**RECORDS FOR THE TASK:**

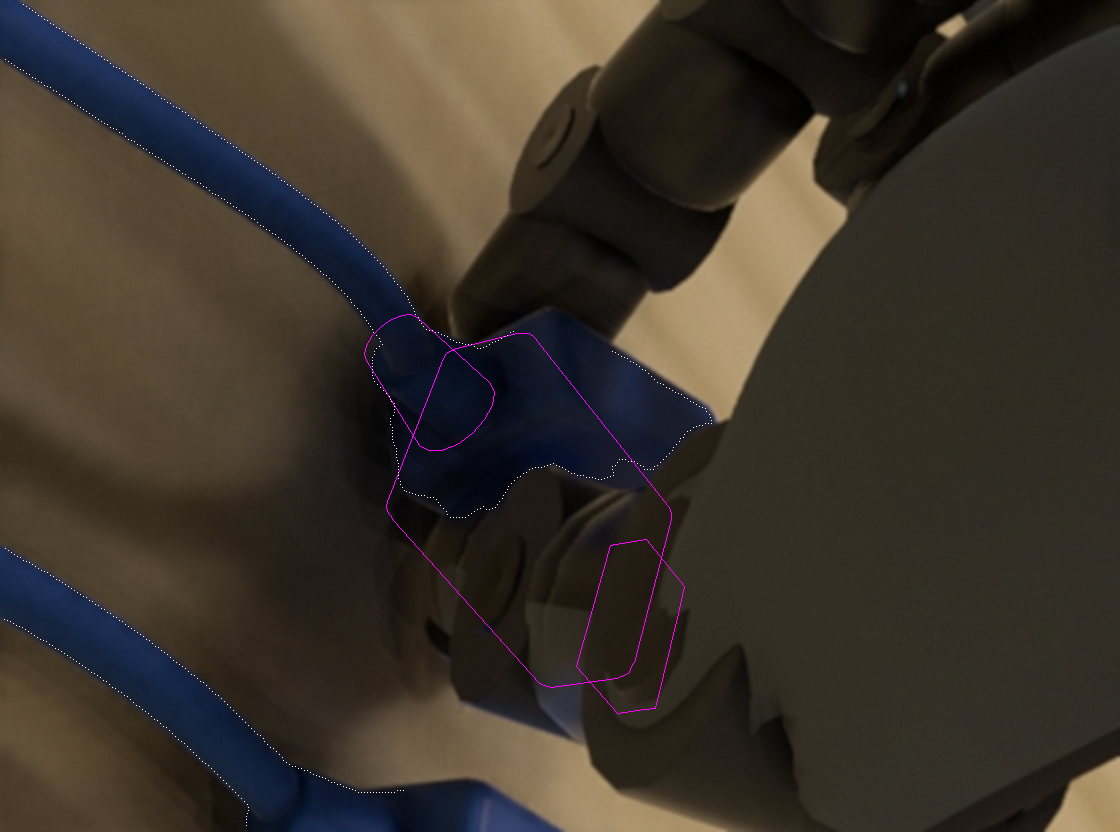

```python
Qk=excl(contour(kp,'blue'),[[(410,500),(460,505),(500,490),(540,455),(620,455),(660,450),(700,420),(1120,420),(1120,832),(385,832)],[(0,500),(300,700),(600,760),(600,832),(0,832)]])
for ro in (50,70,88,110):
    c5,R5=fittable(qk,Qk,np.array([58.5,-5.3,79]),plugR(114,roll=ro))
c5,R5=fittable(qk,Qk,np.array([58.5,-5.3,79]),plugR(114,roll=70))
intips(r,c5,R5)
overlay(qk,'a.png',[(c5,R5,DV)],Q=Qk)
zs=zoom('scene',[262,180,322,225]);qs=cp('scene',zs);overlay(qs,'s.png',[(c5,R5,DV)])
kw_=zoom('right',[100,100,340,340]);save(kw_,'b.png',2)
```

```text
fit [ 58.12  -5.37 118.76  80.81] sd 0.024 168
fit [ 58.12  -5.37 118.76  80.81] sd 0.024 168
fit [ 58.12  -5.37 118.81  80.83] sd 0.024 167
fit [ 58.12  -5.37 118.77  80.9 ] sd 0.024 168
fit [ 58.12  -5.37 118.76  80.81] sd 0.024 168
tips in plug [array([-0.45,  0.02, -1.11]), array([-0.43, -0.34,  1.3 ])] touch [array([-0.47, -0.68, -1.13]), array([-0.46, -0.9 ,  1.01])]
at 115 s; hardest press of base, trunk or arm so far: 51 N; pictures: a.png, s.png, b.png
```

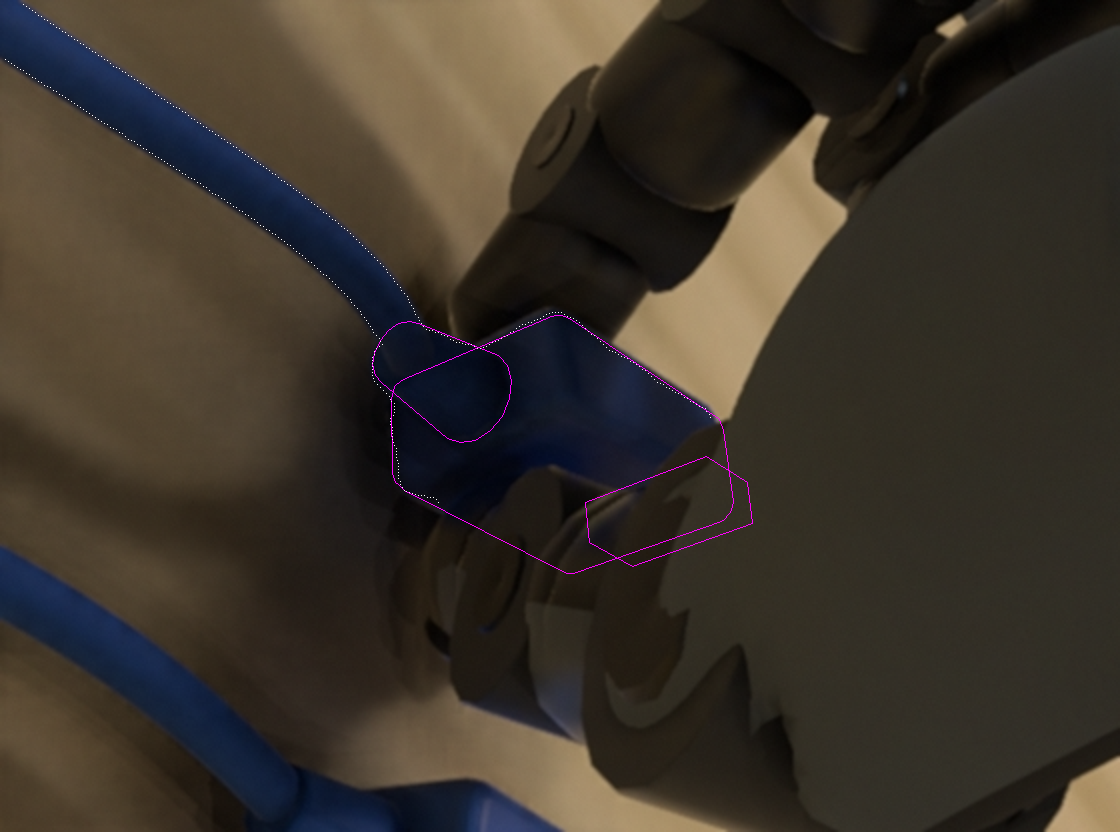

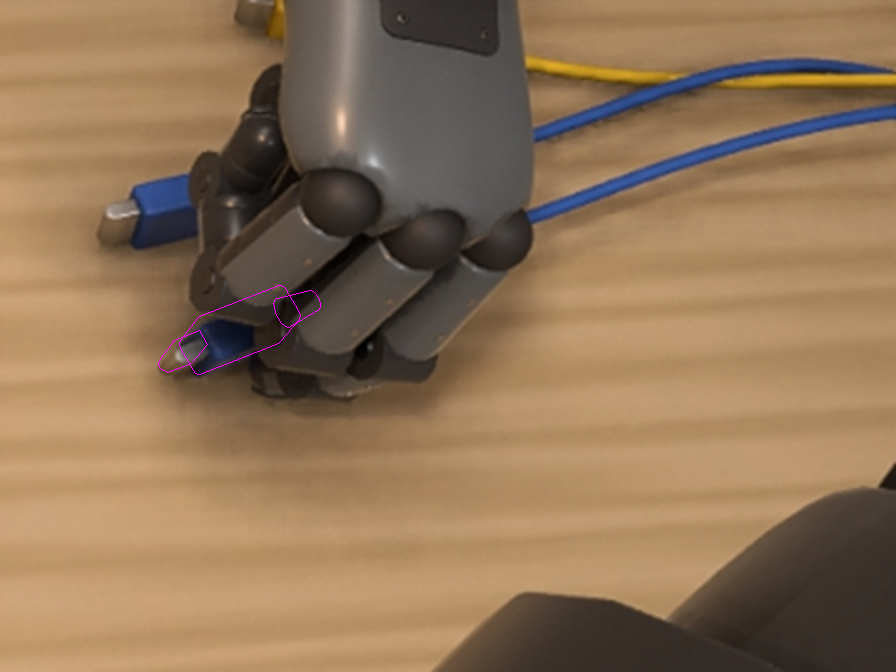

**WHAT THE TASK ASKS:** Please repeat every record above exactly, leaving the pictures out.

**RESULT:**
```python
Qk=excl(contour(kp,'blue'),[[(410,500),(460,505),(500,490),(540,455),(620,455),(660,450),(700,420),(1120,420),(1120,832),(385,832)],[(0,500),(300,700),(600,760),(600,832),(0,832)]])
for ro in (50,70,88,110):
    c5,R5=fittable(qk,Qk,np.array([58.5,-5.3,79]),plugR(114,roll=ro))
c5,R5=fittable(qk,Qk,np.array([58.5,-5.3,79]),plugR(114,roll=70))
intips(r,c5,R5)
overlay(qk,'a.png',[(c5,R5,DV)],Q=Qk)
zs=zoom('scene',[262,180,322,225]);qs=cp('scene',zs);overlay(qs,'s.png',[(c5,R5,DV)])
kw_=zoom('right',[100,100,340,340]);save(kw_,'b.png',2)
```

```text
fit [ 58.12  -5.37 118.76  80.81] sd 0.024 168
fit [ 58.12  -5.37 118.76  80.81] sd 0.024 168
fit [ 58.12  -5.37 118.81  80.83] sd 0.024 167
fit [ 58.12  -5.37 118.77  80.9 ] sd 0.024 168
fit [ 58.12  -5.37 118.76  80.81] sd 0.024 168
tips in plug [array([-0.45,  0.02, -1.11]), array([-0.43, -0.34,  1.3 ])] touch [array([-0.47, -0.68, -1.13]), array([-0.46, -0.9 ,  1.01])]
at 115 s; hardest press of base, trunk or arm so far: 51 N; pictures: a.png, s.png, b.png
```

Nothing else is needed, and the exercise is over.